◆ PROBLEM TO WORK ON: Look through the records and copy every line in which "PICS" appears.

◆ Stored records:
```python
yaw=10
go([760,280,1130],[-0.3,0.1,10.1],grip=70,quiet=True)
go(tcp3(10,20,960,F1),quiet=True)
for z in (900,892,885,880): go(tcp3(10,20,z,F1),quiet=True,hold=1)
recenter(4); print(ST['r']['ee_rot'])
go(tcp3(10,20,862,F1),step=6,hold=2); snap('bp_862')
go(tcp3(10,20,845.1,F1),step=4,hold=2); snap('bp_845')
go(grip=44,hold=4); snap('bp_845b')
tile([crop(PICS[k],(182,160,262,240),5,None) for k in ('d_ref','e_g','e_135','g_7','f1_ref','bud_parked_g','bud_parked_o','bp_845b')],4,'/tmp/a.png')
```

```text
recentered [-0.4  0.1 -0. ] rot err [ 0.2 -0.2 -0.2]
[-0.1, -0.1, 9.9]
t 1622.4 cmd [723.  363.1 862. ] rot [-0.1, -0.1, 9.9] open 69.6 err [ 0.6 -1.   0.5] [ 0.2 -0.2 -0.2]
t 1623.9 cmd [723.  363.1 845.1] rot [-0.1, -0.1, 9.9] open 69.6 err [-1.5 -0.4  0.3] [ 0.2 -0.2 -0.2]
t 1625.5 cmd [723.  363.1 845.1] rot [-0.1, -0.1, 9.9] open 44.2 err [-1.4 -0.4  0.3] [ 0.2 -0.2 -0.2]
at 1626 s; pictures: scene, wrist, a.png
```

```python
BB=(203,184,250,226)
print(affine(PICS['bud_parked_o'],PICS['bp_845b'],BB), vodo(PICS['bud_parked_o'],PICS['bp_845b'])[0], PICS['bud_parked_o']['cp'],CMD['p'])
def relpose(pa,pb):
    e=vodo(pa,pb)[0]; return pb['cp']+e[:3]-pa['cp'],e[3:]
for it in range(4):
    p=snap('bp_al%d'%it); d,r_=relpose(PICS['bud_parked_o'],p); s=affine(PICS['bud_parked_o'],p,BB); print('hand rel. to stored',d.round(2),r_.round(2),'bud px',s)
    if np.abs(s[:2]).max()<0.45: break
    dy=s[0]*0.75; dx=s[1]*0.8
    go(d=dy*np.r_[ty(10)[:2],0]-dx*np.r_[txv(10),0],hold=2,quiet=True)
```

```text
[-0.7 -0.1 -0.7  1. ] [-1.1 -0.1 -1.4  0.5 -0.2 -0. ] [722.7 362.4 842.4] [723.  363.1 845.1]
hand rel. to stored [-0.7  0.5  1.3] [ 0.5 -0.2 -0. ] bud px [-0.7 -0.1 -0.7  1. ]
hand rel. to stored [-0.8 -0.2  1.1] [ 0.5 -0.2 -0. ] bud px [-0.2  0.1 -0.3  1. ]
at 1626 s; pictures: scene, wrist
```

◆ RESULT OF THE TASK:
tile([crop(PICS[k],(182,160,262,240),5,None) for k in ('d_ref','e_g','e_135','g_7','f1_ref','bud_parked_g','bud_parked_o','bp_845b')],4,'/tmp/a.png')
print(affine(PICS['bud_parked_o'],PICS['bp_845b'],BB), vodo(PICS['bud_parked_o'],PICS['bp_845b'])[0], PICS['bud_parked_o']['cp'],CMD['p'])
    p=snap('bp_al%d'%it); d,r_=relpose(PICS['bud_parked_o'],p); s=affine(PICS['bud_parked_o'],p,BB); print('hand rel. to stored',d.round(2),r_.round(2),'bud px',s)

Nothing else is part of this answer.